サッカー名将列伝第22回 マルチェロ・リッピ革新的な戦術や魅力的なサッカー、無類の勝負強さで、見る者を熱くさせてきた、サ…
サッカー名将列伝
第22回 マルチェロ・リッピ
革新的な戦術や魅力的なサッカー、無類の勝負強さで、見る者を熱くさせてきた、サッカー界の名将の仕事を紹介する。今回はユベントスやイタリア代表で一時代を築いたマルチェロ・リッピ監督。大舞台では苦戦もあったが、僅差の勝負を制して多くのタイトルを獲得した。葉巻をくわえたダンディな風貌、イタリア人らしい名将の軌跡を追う。
リッピ監督のユーベは、DFとMFの強靭さと走力で相手を圧倒していた。相手のパスワークを窒息させるようなプレッシングでボールを奪い、強力な前線でカウンターを打つ。
パスワークでは史上屈指のアヤックスでさえ、ユーベのプレスを前に蹂躙されていた。国内リーグでユーベの圧力をかいくぐれるチームはなく、表面上は僅差勝ちでも安定感は抜群だった。
4回のCL決勝もほぼ僅差だった。アヤックスとは1-1(PK勝ち)、ドルトムント戦だけは1-3と開いたが、レアル・マドリードに0-1、ミランに0-0(PK負け)。僅差勝負はユーベの望むところのはずなのに、PK勝ち1試合のみだったわけだ。
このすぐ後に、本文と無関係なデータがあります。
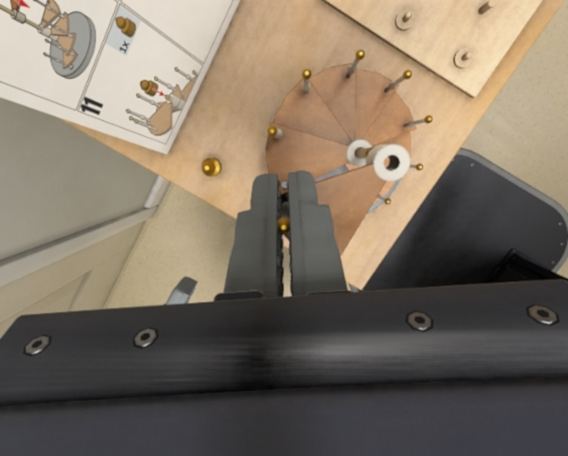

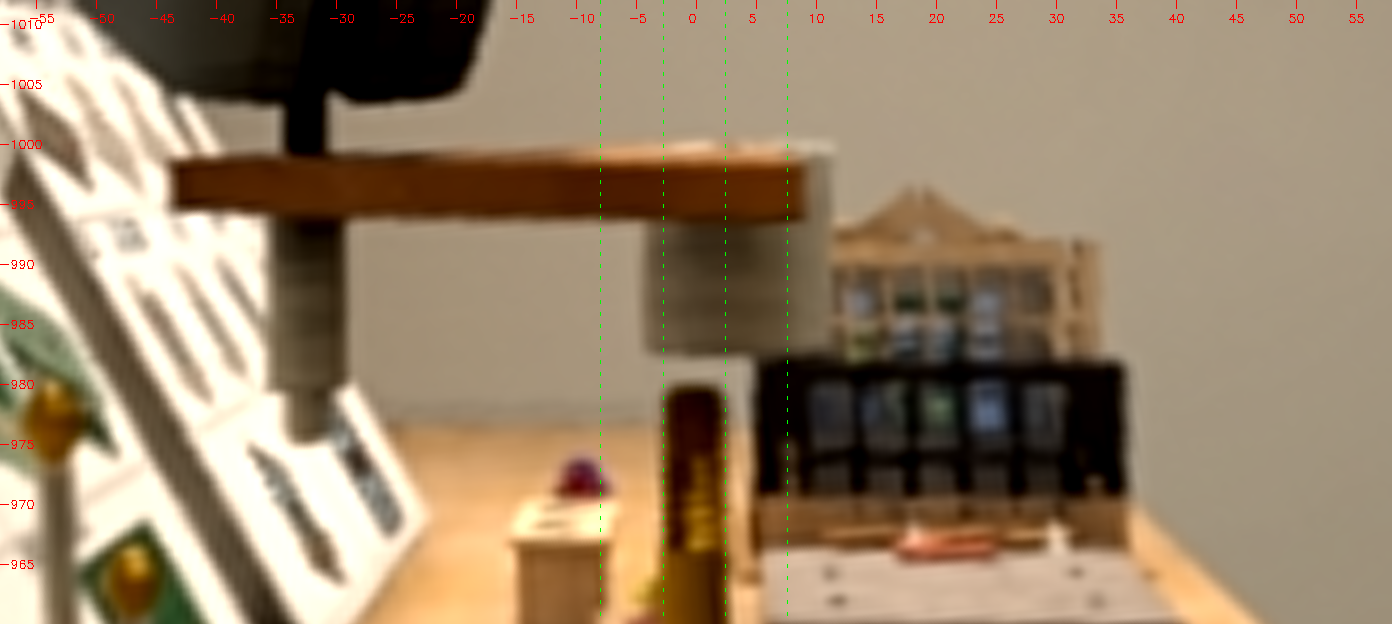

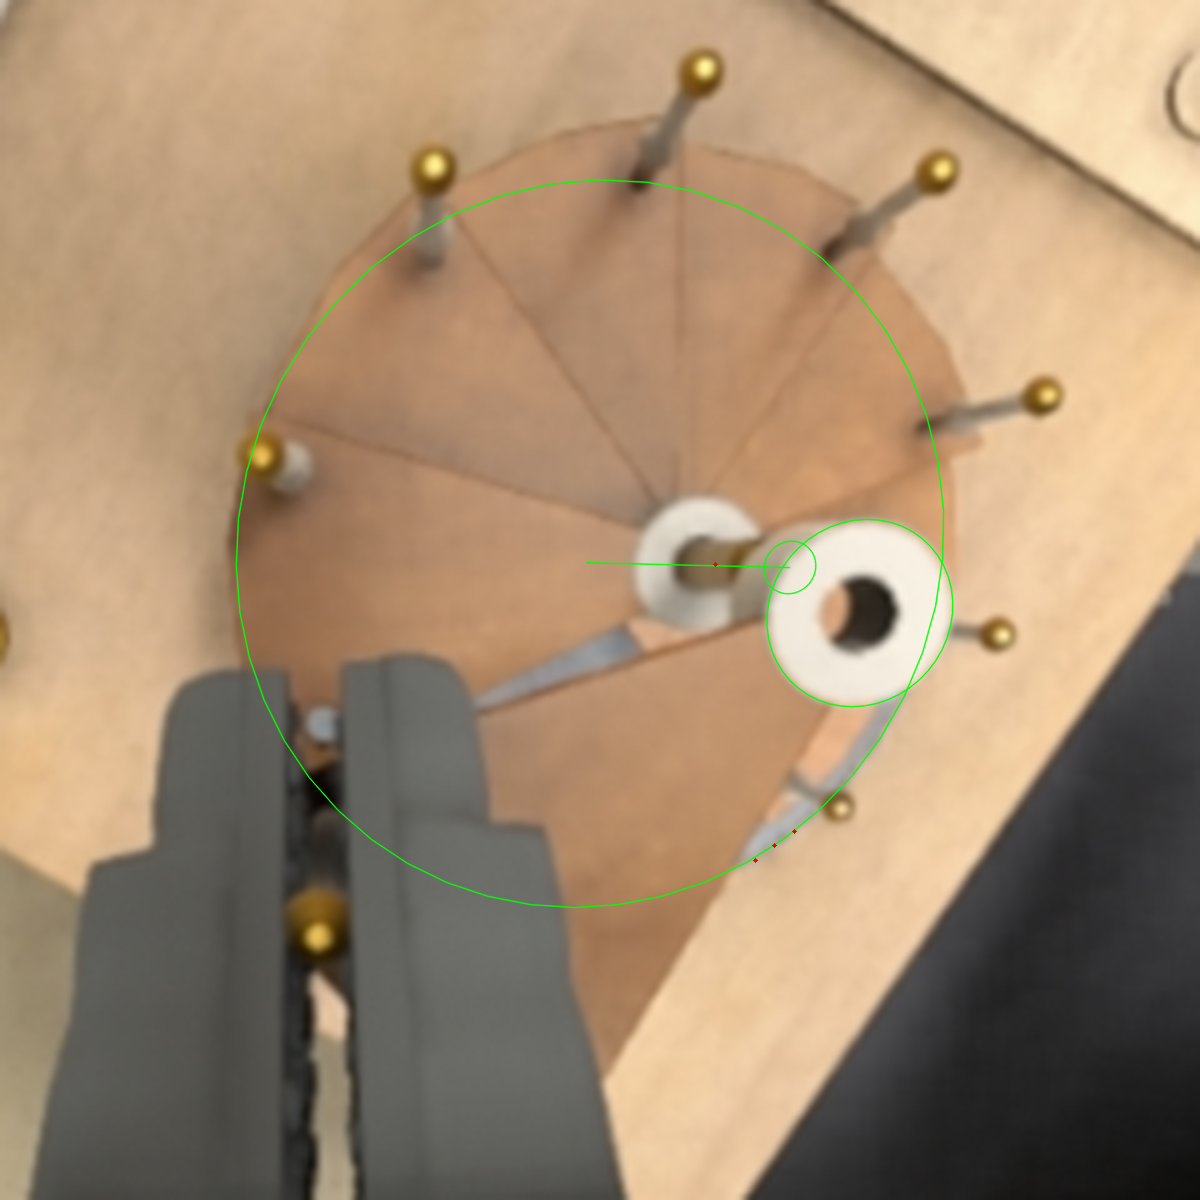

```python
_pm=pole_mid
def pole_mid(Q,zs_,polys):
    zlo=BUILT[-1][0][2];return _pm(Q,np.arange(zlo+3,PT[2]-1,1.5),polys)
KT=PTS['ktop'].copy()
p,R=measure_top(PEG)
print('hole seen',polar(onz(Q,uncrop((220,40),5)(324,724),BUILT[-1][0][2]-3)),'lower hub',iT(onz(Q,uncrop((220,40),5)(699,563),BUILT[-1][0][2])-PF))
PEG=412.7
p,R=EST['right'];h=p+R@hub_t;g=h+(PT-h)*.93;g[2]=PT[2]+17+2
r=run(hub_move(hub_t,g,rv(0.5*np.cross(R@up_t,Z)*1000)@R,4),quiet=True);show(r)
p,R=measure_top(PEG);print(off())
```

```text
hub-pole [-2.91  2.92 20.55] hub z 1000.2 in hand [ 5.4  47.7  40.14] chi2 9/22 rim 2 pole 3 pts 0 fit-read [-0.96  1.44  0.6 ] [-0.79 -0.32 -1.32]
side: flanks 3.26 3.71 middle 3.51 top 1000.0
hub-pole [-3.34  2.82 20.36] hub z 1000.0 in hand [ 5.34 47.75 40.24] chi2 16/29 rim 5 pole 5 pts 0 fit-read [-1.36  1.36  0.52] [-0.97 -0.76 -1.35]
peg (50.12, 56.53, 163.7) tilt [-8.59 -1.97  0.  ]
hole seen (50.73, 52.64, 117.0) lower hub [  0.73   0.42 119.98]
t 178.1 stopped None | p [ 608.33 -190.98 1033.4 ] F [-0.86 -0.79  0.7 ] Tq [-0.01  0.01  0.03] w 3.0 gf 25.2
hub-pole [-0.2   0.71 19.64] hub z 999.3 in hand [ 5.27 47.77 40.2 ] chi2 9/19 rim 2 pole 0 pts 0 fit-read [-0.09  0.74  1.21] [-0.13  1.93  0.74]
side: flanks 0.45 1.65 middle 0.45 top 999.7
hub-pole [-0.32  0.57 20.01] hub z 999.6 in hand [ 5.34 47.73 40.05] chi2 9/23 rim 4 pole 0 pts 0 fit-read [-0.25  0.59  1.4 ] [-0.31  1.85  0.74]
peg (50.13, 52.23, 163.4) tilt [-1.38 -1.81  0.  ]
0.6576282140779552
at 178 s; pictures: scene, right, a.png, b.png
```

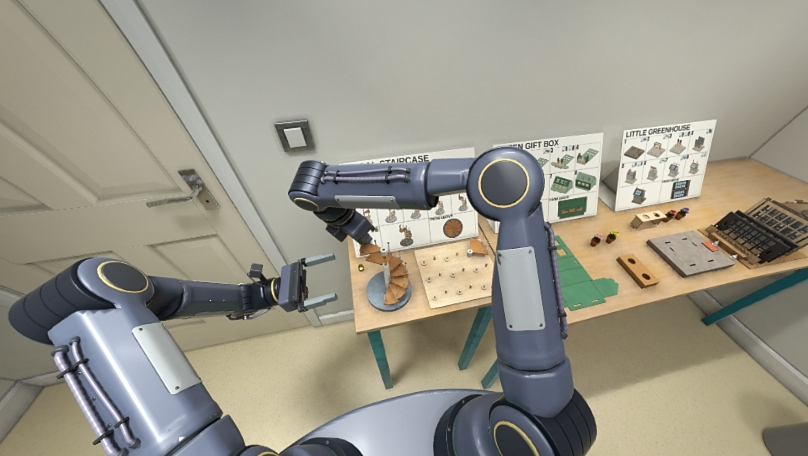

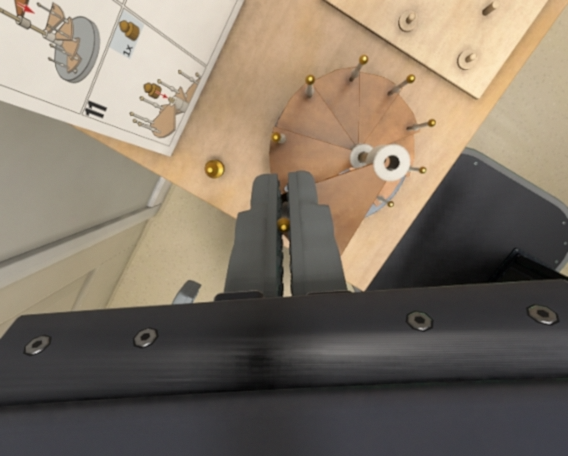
セリエAでの僅差は表面上だが、CL決勝では本物の僅差になっていた。そこで滅多に崩れないのはユーベの強さだが、勝ち切る攻撃力が不足していた。編成がフィジカルとハードワーカーに偏りすぎなのだ。アタッカーは豪華だったが、戦術的に得点を量産できるような体制になっていなかった。
<新種のカテナチオ>
06年ドイツW杯で、リッピ監督の率いるイタリアはフランスを下して優勝した。この時もPK戦だったが勝っている。
「カテナチオから脱却する」
リッピ監督は宣言していた。リベロの起用とマンツーマンディフェンスがカテナチオ本来の定義だから、それからするとリッピ以前にイタリアはすでにカテナチオではなくなっている。
より攻撃型のサッカーをカテナチオからの脱却と言っているなら、そうはなっていなかった。7試合で2失点の堅守が優勝の源だった。オウンゴールとPK(決勝でジダンが決めたもの)だけで、流れのなかでは1点も取られていない。
アンドレア・ピルロを組み立ての中心としてMF中央に起用したのは、リッピ監督にすれば冒険的かもしれないが、ミランの相方であるジェンナーロ・ガットゥーゾと組ませて保険はかけている。この年のバロンドールは珍しくDFのファビオ・カンナバーロだったことが、イタリアの特徴を表わしていた。
ドイツW杯でのイタリアは、形は変わっていても、いかにもイタリアだった。1-0主義は健在、カテナチオがイタリアらしさの代名詞だとすれば、まさに新種のカテナチオといった趣であり、ユーベ時代のリッピ監督のサッカーだった。
リッピは10年南アフリカW杯でも指揮を執ったが、この時はグループリーグであっさり敗退。すでにリッピのスタイルは時代にそぐわなくなっていた。ただ、広州恒大の監督として中国リーグを3連覇し、初のアジアチャンピオンズリーグ(ACL)優勝ももたらした。
ロマンスグレーと銀縁メガネ、葉巻を愛用するダンディな監督で、勝負に妥協のない強面のリーダーでありつづけた。
マルチェロ・リッピ
Marcello Lippi/1948年4月12日生まれ。イタリア・トスカーナ州ヴィアレッジョ出身。現役時代はサンプドリアなどでDFとしてプレー。82年にサンプドリアのユースチームから指導者としてのキャリアをスタート。1994にユベントスの監督に就任すると、1年目でチームを9年ぶりのスクデット(リーグ優勝)獲得に導く。ユベントスではスクデット5回、CL1回と数々のタイトルをもたらした。またイタリア代表でも06年ドイツW杯優勝などの成績を残した。その後広州恒大(中国)や中国代表を率いた。